- Born: 1981 (age 44–45)
- Years active: late 1990s-present

= Fearless Fred Kennedy =

Canadian radio host, comic writer, and voice actor

Fearless Fred Kennedy (born 1981) is a Canadian radio personality, television host, voice actor, and comic book writer.

He is primarily recognized for his work at prominent Toronto radio stations Q107 and 102.1 The Edge. He was also the long-time national host of the adult animation block Teletoon at Night.

== Early life ==
Kennedy was born in Halifax, Nova Scotia, into a military family. He often refers to himself as a "base brat" due to moving frequently during his childhood.

While his father was stationed in Belgium, Kennedy spent time exploring ancient Roman ruins. This childhood experience sparked a lifelong obsession with history, which eventually became a major theme in his professional writing.

== Career ==

=== Radio and Television ===
Kennedy began his broadcasting career in the late 1990s in Cape Breton. He worked at several stations across Canada, including stops in Dryden, Winnipeg, and his hometown of Edmonton.

In 2009, he moved to Toronto to join the alternative rock station 102.1 The Edge, a high-profile transition that garnered media coverage as he took over the afternoon drive slot following the departure of veteran broadcaster Martin Streek. In 2018, he transitioned to the classic rock station Q107, where he currently hosts the afternoon drive show.

From 2010 to 2016, Kennedy was the face of Teletoon at Night. Under the name "Fred at Night," he hosted a dedicated programming block between animated series such as Archer and Family Guy, providing commentary on pop culture, video games, and comic books.

=== Writing and Comics ===
Kennedy is an active comic book author, often focusing on gritty historical fiction or science fiction.

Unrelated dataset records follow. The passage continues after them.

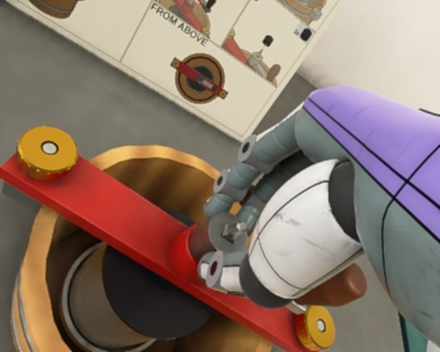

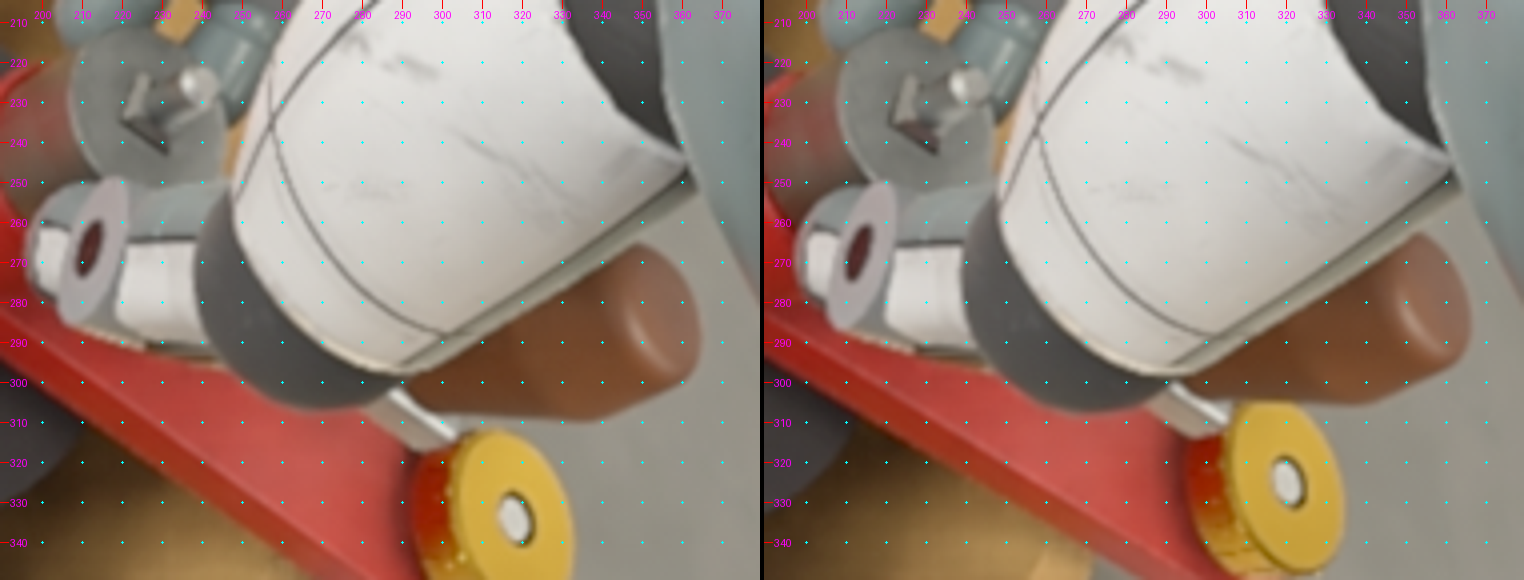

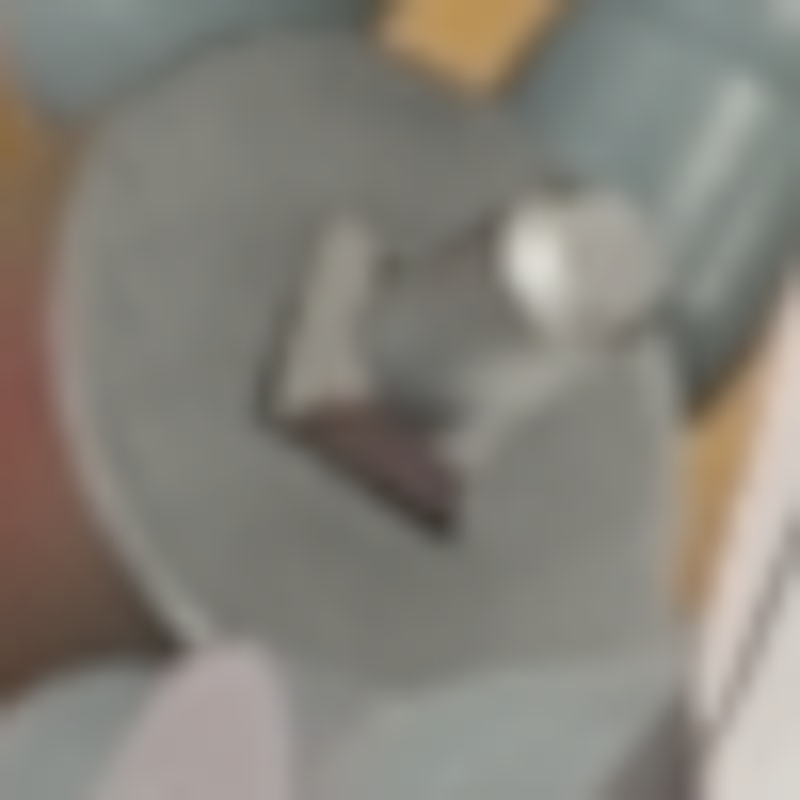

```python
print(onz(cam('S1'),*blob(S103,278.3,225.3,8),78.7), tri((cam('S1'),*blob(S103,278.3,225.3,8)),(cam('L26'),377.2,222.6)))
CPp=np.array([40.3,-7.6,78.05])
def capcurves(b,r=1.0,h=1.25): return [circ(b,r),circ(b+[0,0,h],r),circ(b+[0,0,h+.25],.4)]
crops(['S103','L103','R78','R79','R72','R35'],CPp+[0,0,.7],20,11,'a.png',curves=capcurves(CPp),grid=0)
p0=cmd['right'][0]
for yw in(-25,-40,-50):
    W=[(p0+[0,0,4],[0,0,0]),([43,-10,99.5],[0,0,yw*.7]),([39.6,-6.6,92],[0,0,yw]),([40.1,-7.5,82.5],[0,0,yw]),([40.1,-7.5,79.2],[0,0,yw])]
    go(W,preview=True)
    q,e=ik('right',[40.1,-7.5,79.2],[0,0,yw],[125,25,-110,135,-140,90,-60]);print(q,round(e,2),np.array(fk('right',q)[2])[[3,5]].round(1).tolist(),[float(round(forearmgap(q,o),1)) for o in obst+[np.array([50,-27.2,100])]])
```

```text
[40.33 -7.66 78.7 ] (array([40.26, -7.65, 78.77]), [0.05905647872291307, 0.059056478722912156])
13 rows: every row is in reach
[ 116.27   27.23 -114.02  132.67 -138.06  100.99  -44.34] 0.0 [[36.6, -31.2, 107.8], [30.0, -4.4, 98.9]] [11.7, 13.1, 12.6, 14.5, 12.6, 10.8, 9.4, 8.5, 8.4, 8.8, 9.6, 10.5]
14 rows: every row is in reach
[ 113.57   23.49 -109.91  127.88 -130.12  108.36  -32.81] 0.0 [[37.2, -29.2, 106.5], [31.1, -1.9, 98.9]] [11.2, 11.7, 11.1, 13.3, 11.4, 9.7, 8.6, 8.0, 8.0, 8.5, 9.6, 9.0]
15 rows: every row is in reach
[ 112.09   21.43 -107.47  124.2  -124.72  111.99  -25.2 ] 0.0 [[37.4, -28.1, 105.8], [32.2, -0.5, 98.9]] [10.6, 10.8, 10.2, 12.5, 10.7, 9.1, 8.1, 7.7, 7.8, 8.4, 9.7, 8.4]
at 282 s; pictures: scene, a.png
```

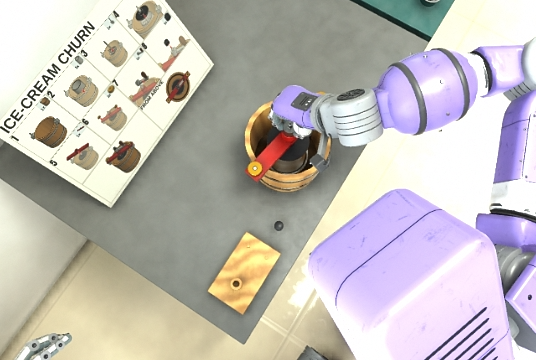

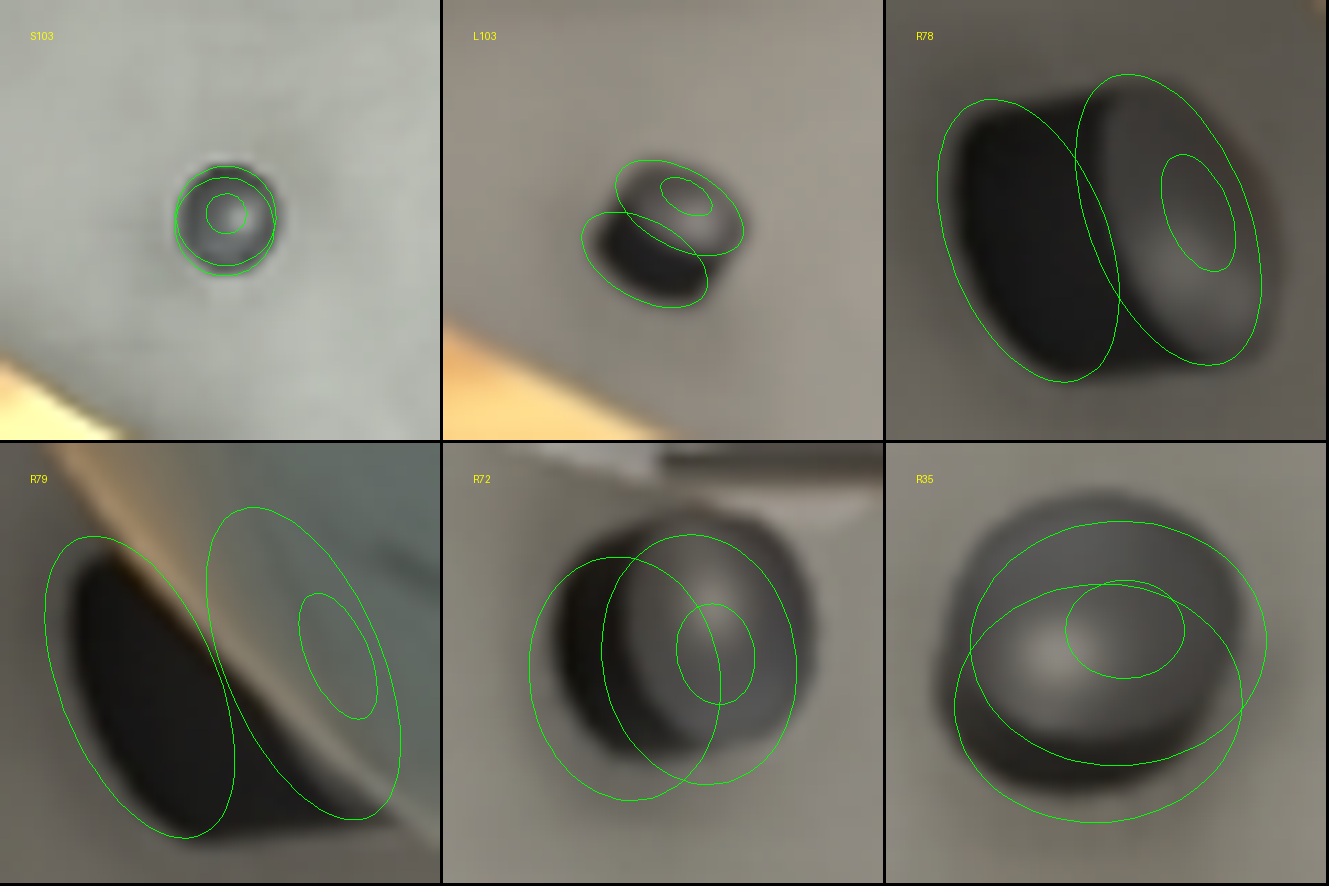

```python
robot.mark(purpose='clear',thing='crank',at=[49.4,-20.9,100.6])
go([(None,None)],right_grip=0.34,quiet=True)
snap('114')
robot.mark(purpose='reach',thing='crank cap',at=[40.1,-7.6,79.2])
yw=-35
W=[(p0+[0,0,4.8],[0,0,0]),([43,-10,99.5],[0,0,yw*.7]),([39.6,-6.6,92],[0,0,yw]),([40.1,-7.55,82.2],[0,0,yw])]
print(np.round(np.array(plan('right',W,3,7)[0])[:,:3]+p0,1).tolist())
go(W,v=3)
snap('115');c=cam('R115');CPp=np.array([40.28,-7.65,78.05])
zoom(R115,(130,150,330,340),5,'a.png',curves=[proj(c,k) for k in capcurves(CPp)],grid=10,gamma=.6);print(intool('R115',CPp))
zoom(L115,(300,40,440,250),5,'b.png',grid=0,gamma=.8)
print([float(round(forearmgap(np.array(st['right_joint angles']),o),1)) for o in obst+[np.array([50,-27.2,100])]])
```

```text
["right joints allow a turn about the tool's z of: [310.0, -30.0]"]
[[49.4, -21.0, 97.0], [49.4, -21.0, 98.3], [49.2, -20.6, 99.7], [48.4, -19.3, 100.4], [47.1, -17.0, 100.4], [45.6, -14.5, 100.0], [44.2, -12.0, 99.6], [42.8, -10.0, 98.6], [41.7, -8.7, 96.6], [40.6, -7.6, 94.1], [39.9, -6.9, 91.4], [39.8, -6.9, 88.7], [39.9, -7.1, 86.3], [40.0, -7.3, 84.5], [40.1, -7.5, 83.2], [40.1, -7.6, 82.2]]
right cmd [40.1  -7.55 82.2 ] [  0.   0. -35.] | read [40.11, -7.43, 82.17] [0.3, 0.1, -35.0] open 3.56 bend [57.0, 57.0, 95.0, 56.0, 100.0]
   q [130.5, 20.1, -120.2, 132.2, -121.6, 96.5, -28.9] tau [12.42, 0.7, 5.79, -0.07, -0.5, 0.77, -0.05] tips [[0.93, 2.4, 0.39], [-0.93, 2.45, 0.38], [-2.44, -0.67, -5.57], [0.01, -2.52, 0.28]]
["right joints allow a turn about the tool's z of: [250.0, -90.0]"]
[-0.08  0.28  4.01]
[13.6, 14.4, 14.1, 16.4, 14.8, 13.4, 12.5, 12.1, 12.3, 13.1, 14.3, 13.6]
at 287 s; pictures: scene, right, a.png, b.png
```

- Dead Romans (2023): Published by Image Comics, this series is a fictionalized account of the Battle of the Teutoburg Forest. The miniseries received positive critical reception from independent comic reviewers for its script and artwork.
- The Florida Hippopotamus Cocaine Massacre (2026): An action-comedy series published by Mad Cave Studios. The first issue was a significant indie success, featuring federal agents and drug-fueled hippos.
- Speed Racer: Tales from the Road: A modern revival of the classic Speed Racer franchise.
- Mud 79: An independent, scripted audio drama set in the Star Wars universe, following Imperial Army recruits.

== Filmography ==

| Year | Title | Role | Notes |
|---|---|---|---|
| 2015–present | Super Science Friends | Albert Einstein | Web series; Voice role |
| 2023–present | Total Drama Island | Ripper | Voice role; Reboot series |

== Awards ==
- Steve Young Broadcaster of the Year Award (2009) — The first-ever recipient of this national award for emerging Canadian radio talent.